We have a sign that says, “We quit our jobs on Wall Street to make this protein bar. Please come try.” It works. Hundreds of people stop every time, and most of them say the sign pulled them in. Vulnerability goes a long way.
We’re now doing more trade shows, events with gyms and run clubs, and working with wellness communities and athletes. After securing an exciting retailer in Texas, we’ve started testing paid ads to drive awareness there, but we’re taking it slow.
As a team of two, what’s the biggest challenge right now?
Time.
When there are only two of you, whatever you don’t do simply doesn’t get done. Production delays, packaging issues, wasted spend, we’ve faced all of it. But the real challenge is focus.
It’s about separating noise from signal. Blocking out distractions and focusing on the few things that truly move the needle. It sounds simple, but noise is everywhere. In business, in relationships, in life. Staying disciplined there is what we’re working on most right now.

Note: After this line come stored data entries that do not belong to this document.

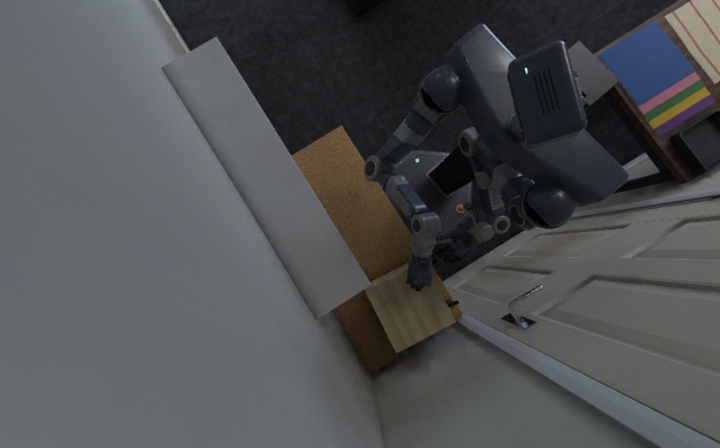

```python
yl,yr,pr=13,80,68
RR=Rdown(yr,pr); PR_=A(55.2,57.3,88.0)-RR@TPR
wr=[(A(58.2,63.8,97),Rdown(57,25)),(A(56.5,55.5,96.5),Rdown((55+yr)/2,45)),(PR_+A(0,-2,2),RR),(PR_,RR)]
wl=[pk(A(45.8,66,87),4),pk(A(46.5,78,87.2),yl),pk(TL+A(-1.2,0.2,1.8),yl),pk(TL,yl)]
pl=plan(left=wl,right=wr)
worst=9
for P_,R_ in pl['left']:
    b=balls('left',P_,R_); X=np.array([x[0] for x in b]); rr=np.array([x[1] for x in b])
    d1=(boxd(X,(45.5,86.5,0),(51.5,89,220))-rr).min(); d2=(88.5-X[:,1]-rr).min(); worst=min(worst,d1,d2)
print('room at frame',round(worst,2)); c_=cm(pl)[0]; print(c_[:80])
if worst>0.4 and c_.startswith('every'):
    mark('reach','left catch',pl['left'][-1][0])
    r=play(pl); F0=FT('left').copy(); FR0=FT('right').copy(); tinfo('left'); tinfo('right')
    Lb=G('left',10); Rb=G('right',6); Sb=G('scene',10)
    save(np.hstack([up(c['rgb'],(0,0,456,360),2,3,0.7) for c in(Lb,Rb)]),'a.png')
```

Ok, before we hit final question time, we’d like to say thank you for taking time out for our questions. We LOVE your work. Now, about that last Q… What would you tell someone standing at the edge, thinking about starting?
Start.
There will always be a reason to wait. A safer job. A better time. A fallback option. But you’ll never know unless you try.
No first time founder starts as an expert. You start with what you know, and you figure out the rest along the way. Don’t let fear stop you from getting going.
And have fun with it. It’s easy to get consumed by the stress and the hours, but you chose this path. Be positive. Be goofy. Enjoy the process. That’s what makes it worth it.